Sudan, the largest and arguably poorest country in Africa, has been em broiled in a devastating civil war since 1983 (CT, Aug. 10, 1998, p. 24). With the discovery of oil fields in the south, the Khartoum government ended southern autonomy and reignited its campaign to forcibly Islamize the Christian and animist south (CT, April 29, 1996, p. 52- AOL only). The south rebelled, forming the Sudanese People's Liberation Army (SPLA) to fight government troops and government-backed Popular Defense Forces. Humanitarian groups estimate nearly 2 million southern Sudanese have died from war and famine since 1983.
In the face of such horrific conditions, Eibner is convinced of the morality of redeeming slaves. "We have the means to free them," he says. "We must do everything possible to get them out of bondage."
Because some of the slaves are Christians, Eibner is shocked that American Christians have not rallied around the cause sooner. "They are part of our body," he says. "Through them, we are being persecuted. We should be suffering. But are we? Where is the outcry?"
HIGH COST OF FREEDOM: Like Eibner, Christian Freedom International (CFI) head Jim Jacobson is outraged at the proliferation of slavery in Sudan. Jacobson had served as the U.S. director of CSI for three years before an internal dispute caused the unraveling of affiliate organizations Christian Solidarity World wide and Jacobson's CFI, which he formed last year.
As recently as last year, Jacobson traveled to Sudan and personally redeemed a dozen slaves. "This is such an emotional issue," he says. "If I can save the life of one individual, I'm going to do it."
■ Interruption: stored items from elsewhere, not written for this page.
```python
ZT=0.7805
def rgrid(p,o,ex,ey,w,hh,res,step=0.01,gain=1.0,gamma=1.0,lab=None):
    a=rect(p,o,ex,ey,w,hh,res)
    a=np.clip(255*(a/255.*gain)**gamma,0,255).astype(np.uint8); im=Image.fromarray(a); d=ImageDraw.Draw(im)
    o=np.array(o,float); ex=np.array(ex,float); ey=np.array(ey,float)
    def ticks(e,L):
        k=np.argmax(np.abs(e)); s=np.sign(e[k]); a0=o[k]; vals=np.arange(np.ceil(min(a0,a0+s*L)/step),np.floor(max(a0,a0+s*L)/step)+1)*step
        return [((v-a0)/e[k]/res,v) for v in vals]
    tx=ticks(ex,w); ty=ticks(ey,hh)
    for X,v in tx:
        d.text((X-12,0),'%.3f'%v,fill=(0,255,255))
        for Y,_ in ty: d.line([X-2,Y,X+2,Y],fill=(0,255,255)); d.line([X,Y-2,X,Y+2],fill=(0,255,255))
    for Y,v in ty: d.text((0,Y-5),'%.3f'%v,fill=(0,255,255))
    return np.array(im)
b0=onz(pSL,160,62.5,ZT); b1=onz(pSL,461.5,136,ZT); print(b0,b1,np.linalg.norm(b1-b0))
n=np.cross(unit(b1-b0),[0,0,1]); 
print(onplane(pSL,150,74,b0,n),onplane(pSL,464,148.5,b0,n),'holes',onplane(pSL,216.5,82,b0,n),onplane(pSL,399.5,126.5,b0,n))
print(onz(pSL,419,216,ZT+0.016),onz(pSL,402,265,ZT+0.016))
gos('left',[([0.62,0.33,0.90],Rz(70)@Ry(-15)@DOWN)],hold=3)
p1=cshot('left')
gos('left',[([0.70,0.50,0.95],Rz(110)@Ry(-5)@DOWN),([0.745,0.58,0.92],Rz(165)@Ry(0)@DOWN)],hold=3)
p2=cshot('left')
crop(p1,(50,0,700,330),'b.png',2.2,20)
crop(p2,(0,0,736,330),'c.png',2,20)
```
But after eye-opening trips to Sudan in February and April this year, Jacobson reversed CFI's policy: he is now firmly against redemptions, which he says are fueling both a slave economy and the war with their investment of Western money. He says the going rate for a slave in northern Sudan is $15, making it more profitable for traders to sell slaves to redeemers for $50 to $100. The profits are being used "to buy more guns, to hire more people, to abduct more innocent people," he says. A four-page May letter from Jacobson to CFI supporters calls the policy switch a "painful decision," adding that donations for slave redemptions will be reimbursed or reassigned to other CFI projects.